At BFI Southbank in April 2011
To mark the centennial year of the birth of highly regarded dramatist and screenwriter Terence Rattigan, BFI Southbank mounts the only celebratory season focusing on Rattigan’s output for film. Throughout April 2011 audiences will have the opportunity of seeing a selection of his varied screen output including Brighton Rock (1945),The Browning Version (1951) and The Prince and the Showgirl (1957). Rattigan expert and biographer Michael Darlow will, on April 13 also present an extended introduction to the screening of Journey Together (1945) and will investigate why film screenwriters are generally accorded less respect than theatrical dramatists.
From the 1940s until his death in 1977 Terence Rattigan was one of the most successful screenwriters in the world. He wrote more than 20 films and was twice nominated for an Oscar (for both Separate Tables (1958) and Breaking the Sound Barrier 1952). He wrote screen adaptations of his own stage plays, original screenplays and adaptations of work by others.
Throughout his career Rattigan’s film work alternated between projects which he found creatively exciting and those he regarded as well-paid chores and a means of sustaining his extravagant lifestyle.
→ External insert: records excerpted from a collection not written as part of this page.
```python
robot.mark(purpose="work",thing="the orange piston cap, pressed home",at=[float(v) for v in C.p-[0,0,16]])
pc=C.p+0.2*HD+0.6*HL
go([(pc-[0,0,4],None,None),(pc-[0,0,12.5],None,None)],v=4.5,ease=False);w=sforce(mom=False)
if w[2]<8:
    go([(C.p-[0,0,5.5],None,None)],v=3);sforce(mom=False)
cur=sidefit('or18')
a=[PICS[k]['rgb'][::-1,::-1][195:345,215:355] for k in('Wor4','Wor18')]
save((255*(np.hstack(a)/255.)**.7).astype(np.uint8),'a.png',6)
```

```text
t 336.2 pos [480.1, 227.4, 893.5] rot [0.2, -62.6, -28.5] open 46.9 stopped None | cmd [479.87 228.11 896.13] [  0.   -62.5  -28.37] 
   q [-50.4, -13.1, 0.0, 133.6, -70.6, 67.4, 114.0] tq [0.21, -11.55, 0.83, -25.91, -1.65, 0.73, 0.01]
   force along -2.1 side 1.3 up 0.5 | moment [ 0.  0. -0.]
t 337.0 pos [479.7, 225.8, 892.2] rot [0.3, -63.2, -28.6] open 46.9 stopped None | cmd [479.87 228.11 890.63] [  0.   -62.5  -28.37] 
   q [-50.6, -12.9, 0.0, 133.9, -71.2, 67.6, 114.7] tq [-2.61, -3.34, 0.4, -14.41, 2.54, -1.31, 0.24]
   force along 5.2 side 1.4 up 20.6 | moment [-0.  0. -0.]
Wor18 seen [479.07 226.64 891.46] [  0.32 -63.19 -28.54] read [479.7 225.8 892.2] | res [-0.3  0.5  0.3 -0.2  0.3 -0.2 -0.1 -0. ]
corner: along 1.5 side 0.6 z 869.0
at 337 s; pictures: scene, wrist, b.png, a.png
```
Rattigan ended an article he penned in 1950 by protesting at the extravagant critical respect accorded to film directors by reminding fellow screenwriters that ‘drama is inference, and inference drama’. He challenged them to ‘remember that the screenplay is the child not only of its mother, the silent film, but also of its father, the Drama; that it has affinities not only with Griffith and de Mille, but also with Sophocles, Shakespeare and Ibsen’.
Through this season BFI hopes to show that in their use of inference and dramatic understatement, Rattigan’s films remain every bit as true, moving and powerful as films made today. That, when so much that we see on our screens is over-obvious, overstated or simply empty, Rattigan’s words remain as pertinent as when he wrote them over 60 years ago.